それでは、それぞれの空欄に入る正しい語句と、その理由を一つずつ確認していきましょう。
(ア)
「サンドブラスト現象」とは、給水管から勢いよく吹き出した水が、周囲の土砂を巻き込んで、隣にあるガス管や下水管などをヤスリのように激しく削ってしまう現象のことです。
もし配管同士の距離が近すぎると、一箇所の水漏れが原因で周囲のインフラまで一気に破壊してしまう二次災害を招きます。そのため、給水装置工事の指針では、お互いの管を守るための安全なスペースとして、他の埋設管との間に原則「30cm以上」の離隔距離を設けるよう定めています。
(イ)
水道用ポリエチレン二層管(1種)は柔軟性があるため、エルボなどの継手を使わずに緩やかに曲げて配管することができます。しかし、いくら柔らかいからといって無理にきつく曲げすぎると、管が潰れて水の通り道が狭くなったり、外側に過度な引っ張り応力がかかって将来的な亀裂や漏水の原因になったりします。

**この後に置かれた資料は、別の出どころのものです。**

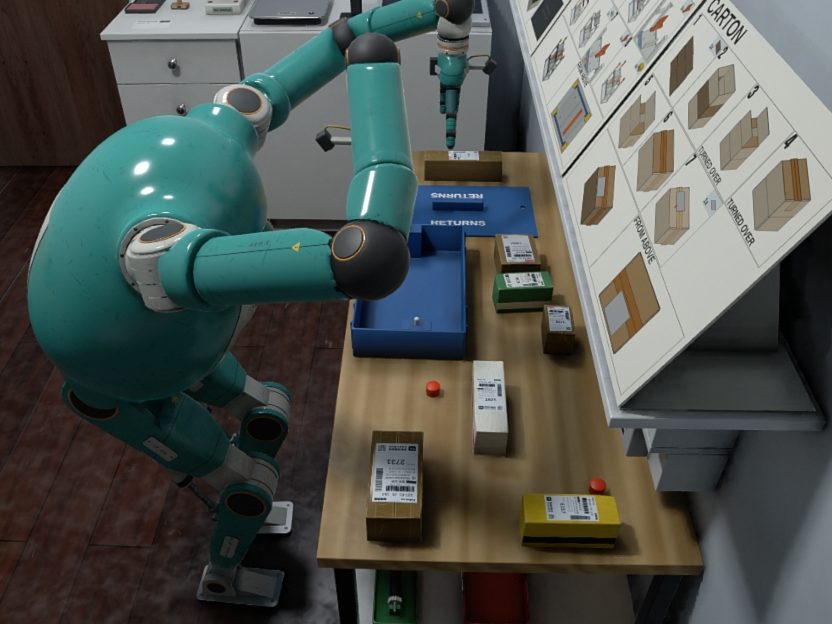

そのため、管の寿命や安全性を十分に確保するための基準として、曲げ半径は「管の外径の25倍以上」と定められています。これだけ大きなゆとりを持たせて、なだらかにカーブさせるのが鉄則です。
(ウ)
硬質ポリ塩化ビニル管の「RR継手」は、受口のゴムパッキンにパイプを差し込んで繋ぐ構造です。

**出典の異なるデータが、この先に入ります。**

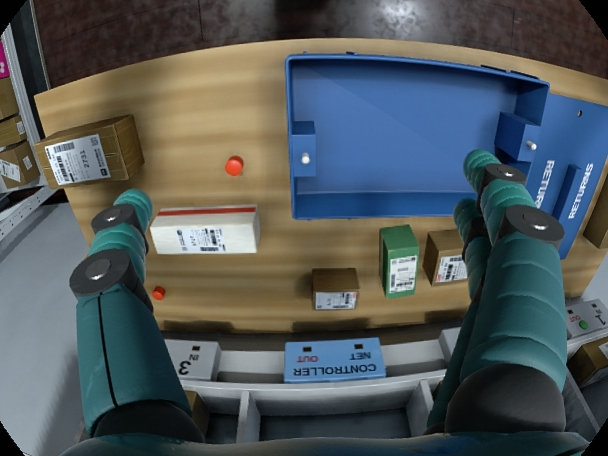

接着剤で固めないため、温度変化による管の伸び縮みを吸収できるメリットがあります。しかし、その反面ただ差し込んであるだけなので、高い水圧やウォーターハンマー(水撃作用)による強い衝撃を受けると、その勢いで接合部がスポンと抜けてしまう(離脱する)弱点があります。
そのため、水圧がかかりやすい曲がり角などでは、あらかじめ抜けないように固定する対策が必要です。
(エ)
なぜ配水管の位置に対して「低い」箇所で高水圧になるのか、その理由は「水の重さ(位置エネルギー)」が原因です。
水は高いところから低いところへ流れるとき、高低差(落差)が大きければ大きいほど、下へ向かって強い圧力がかかります。
イメージとしては、高層マンションの1階を想像してみてください。上の階にたまっている水の重みが、すべて下の階にドスンと乗っかってくるため、1階の蛇口ほどものすごい勢いで水が飛び出そうとしますよね。
これと同じ現象が、街の配管(配水管)と住宅の給水装置の間でも起こります。配水管よりも「著しく低い場所」にある給水装置には、上にある水の重みがすべて圧力としてのしかかるため、高水圧が生じてしまうのです。
この問題は、給水管の安全を守るための具体的な基準値と、トラブルを防ぐための施工や地形の知識を問う内容です。
試験対策としては、サンドブラスト防止の30cm、無理のないカーブのための25倍、差し込むだけなので抜けやすいRR継手、そして水の重みで圧力がかかる低い箇所というように、現場の物理的なイメージと数値をセットで記憶に定着させておきましょう。